Sara : Alors je suis très-très manuelle. Je suis quelqu'un de très manuelle. Donc déjà sur l'extérieur de la maison, j'avais une vue qui ne me plaisait pas du tout. Voilà, sur l'espace jardin en fait, qui m'appartient pas forcément car ça appartient à la mairie. [rires]. Je me suis autorisée en fin de compte à, comment dirais-je, à refaire quelque chose de joli. Donc j'ai travaillé essentiellement à l'extérieur, devant la maison. Et donc, du coup, chaque jour, j'y étais. J'étais quand même confinée mais en étant tous les jours dehors. Ça, ça m'a fait du bien intérieurement, de ne pas rester vraiment seule et confinée, enfermée quoi. Donc, j'ai fait ça et donc du coup, comme je vous le disais hier, là j'ai carrément tout modifié mon intérieur, déplacé les meubles pour que ça me donne en fait une autre vision, d'avoir l'impression d'avoir déménagé, par exemple. C'est une autre vue d'ensemble de mon intérieur. Voilà, ça me fait du bien.

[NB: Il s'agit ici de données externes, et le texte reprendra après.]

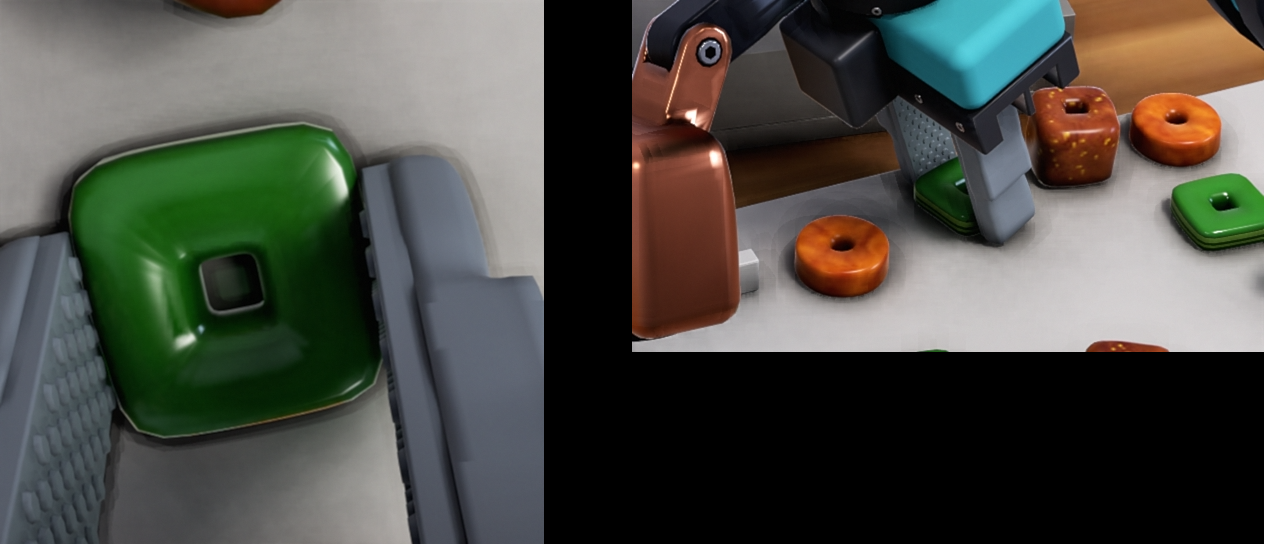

Cette activité extérieure, facilitée par l'arrivée du printemps, a permis à Sara d'améliorer son confort de vie et de s'occuper au quotidien. Mais ce travail lui a surtout apporté de la confiance et la reconnaissance de ses pairs.



Hublot social : Vous, dans votre quotidien, vous arrivez encore à voir des gens ?

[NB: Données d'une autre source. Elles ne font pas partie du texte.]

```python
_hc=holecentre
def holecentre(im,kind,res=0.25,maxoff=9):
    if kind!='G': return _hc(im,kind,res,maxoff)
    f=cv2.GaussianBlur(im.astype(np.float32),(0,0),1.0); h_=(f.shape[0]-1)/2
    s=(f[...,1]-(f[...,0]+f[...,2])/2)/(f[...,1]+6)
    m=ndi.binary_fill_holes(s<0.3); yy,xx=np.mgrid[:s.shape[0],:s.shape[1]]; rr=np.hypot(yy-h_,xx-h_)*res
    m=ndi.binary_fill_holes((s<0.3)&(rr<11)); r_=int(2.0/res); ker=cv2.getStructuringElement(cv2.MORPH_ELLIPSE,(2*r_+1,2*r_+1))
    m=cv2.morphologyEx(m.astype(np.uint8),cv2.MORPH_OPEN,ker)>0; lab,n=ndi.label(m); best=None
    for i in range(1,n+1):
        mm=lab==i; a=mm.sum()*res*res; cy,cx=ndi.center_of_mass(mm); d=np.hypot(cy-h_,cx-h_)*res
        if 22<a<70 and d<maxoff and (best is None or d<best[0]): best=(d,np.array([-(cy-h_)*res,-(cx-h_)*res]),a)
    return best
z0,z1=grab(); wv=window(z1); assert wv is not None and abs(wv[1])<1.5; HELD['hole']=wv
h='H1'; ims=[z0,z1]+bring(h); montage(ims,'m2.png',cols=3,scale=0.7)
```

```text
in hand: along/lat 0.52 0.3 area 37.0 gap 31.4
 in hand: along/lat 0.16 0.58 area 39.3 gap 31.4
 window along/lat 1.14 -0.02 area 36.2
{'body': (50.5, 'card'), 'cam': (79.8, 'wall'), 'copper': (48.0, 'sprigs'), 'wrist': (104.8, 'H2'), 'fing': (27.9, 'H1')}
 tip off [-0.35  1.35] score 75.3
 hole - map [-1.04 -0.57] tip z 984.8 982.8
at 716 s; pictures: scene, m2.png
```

Sara : Ah oui, tout à fait. Moi, comment dirais-je, dans ma résidence en fin de compte, tout en gardant toute cette distance qui est d'un mètre entre chaque personne, moi, j'ai attiré plus au moins la foule on va dire ! [Rire]



Hublot social : [Rire] C'est-à-dire ?



Sara : Parce que les gens qui passaient dans la résidence me voyaient à chaque fois travailler dans le jardin et en fait, s'arrêter pour échanger avec moi en me disant “ah ben dis donc vous avez fait un sacré travail, c'est plus joli qu'avant”. Vous voyez ? En fait, ça a créé un échange avec le voisinage.



Hublot social : Et plus d'échanges ? Vous avez l'impression qu'il y a plus d'échanges qu'avant ?



Sara : Oui, moi je trouve. Honnêtement, oui. Moi, je trouve que ça a rapproché les gens. En fait, ce confinement a rapproché les gens parce qu'en en fin de compte, on est tous dans le même bateau on va dire. Et moi, je me dis au moins là, y'a une justice pour tout le monde.



Hublot social : c’est-à-dire ?



Sara : Dans le sens où, entre les riches, les pauvres. Au moins, voilà, tout le monde doit être confiné. Et puis, après ça touche toute personne je veux dire. Et au moins, il y a une justice dans ce cadre-là. C'est à dire que c'est pas encore que les pauvres personnes qui trinquent encore par rapport aux personnes riches, oui voilà, je ne sais pas comment bien l'exprimer.



Hublot social : Est-ce que, peut-être pour finir, vous auriez un message que vous auriez envie de faire passer ?



Sara : Ben un message… Euh… Aimez-vous les uns les autres, déjà. Qu'est-ce que je pourrais dire... Que j'ai hâte quand même de voir mon conjoint parce qu'il me manque. Ben oui, je l'ai pas vu depuis le mois de janvier. Donc, c'est quelque chose qui est quand même assez difficile de ce côté-là, de pas pouvoir être proche. Ça c'est dur. Et puis bon bah, tout ce qui est mon entourage proche, surtout mon fiston quoi. Et puis bon, oui de rester avec ces règles-là qui, en mon sens, vont peut-être justement faire en sorte que ça progresse dans le bon sens. Et voilà que les gens se responsabilisent un petit peu plus envers eux-mêmes et envers les autres.